COTTON is spun and woven into so many useful forms that we could hardly live without it since we have become so thoroughly accustomed to the comforts and luxuries it supplies to us. From the loose fiber that we use in treating our teeth when they get to troubling us to the delicate lace handkerchief which is such a dream of the weaver's art we use cotton for our commonest and our most extraordinary purposes.

Muslin takes its name from Mosul, in India, where it was first made. Although muslin is now made in both Europe and America in great quantities, the kind that is most famed for its fineness is that from Dacca, India. To get an idea of the fine threads used in making the rarest of this muslin we must note that one pound of cotton is spun into three hundred eighty hanks of thread with eight hundred forty yards of thread in each hank. This means that one pound of cotton is spun out to the length of 319,000 yards, or over one hundred eighty-one miles.

One pound of this thread would, if it could be stretched out without breaking, reach from New York City up the Hudson to Albany, and there would still be enough of it unused to reach over to Saratoga. Ten pounds would reach from New York city to Omaha, with enough left over to reach back to Chicago.

It is even possible to exceed this in fineness if we do not care for use. To show the perfection of a machine, a thread of the fineness of 10,000 has been spun. If this could be strung out, as suggested above, it would reach 4,770 miles. One pound of the finest fiber has thus been spun so that it would reach from New York to Naples, Italy, and there would still be enough of it left to reach half-way back to London on the return trip.

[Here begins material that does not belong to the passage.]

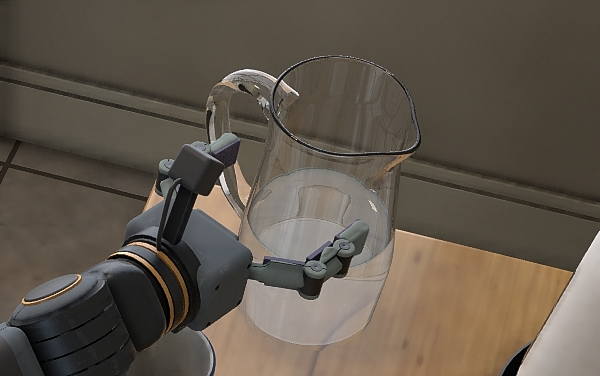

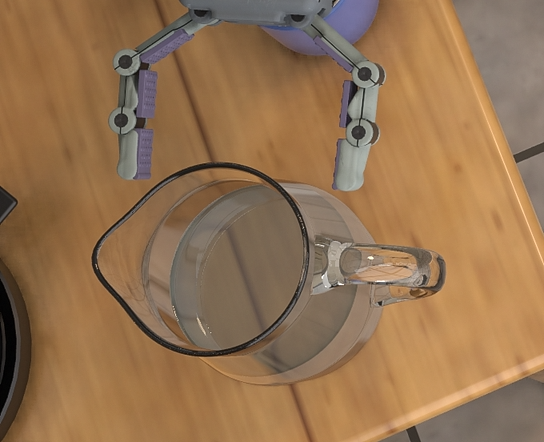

Where three hundred and eighty hanks of thread are spun from a pound the muslin made from it is called three hundred eighty-degree muslin. But even this is not the finest muslin made. It is the finest made by the old hand processes, but the perfections of machinery have made it possible for us to have seven hundred-degree cotton. A strange thing about our finest machine-made cotton is that it does not seem to the eye or the touch to be as fine as the Dacca. There is a peculiar softness which cannot be imitated by the machine.

I went the other day into one of our great dry-goods stores to see how fine a piece of cotton I could buy. I was surprised to find that the gentlemanly clerks knew very little about where the goods were made and almost nothing at all about the processes. They were very obliging, but their business of selling does not seem to require any knowledge of those things I was so desirous of learning.

The finest things I found were India linen and Swiss mull. The India linen has a remarkable name, seeing it is not linen and is made in Scotland. The Swiss mull is nearly as well named, for it is also made in Glasgow. Whether these goods sell better because their names seem to indicate that they are made somewhere else I cannot say, but the truth seems to be that they were called by these names innocently enough by those who first made them, being proud that they could produce mull equal to the finest worn by the ladies in Switzerland or equal to the finest products of the Indian looms.

It is well known that in the dry-goods business it seems to be greatly to the advantage of the merchant to have fine names for his wares, the larger houses regularly employing women who do nothing but find fancy names for the things that are for sale. Goods are sometimes displayed with one name for several days without finding a purchaser, but the namer soon comes in with a new name to attach to the goods and some of the very shoppers who do not care for them under the first name buy them readily under the new one.

A lady recently asked me to tell her the difference between muslin and long cloth. I thought there might be a difference, but have been unable to find anyone who can tell what it is. Both names are applied to white cotton goods of various degrees of fineness. Long cloth is of a superior quality of cotton, and so is muslin when intended for dress goods. Some of the names under which white cotton goods are sold are muslins, tarletans, mulls, jaconets, nainsooks, lawns, grenadines, saccarillas, cottonade, cotton velvet, and velveteen.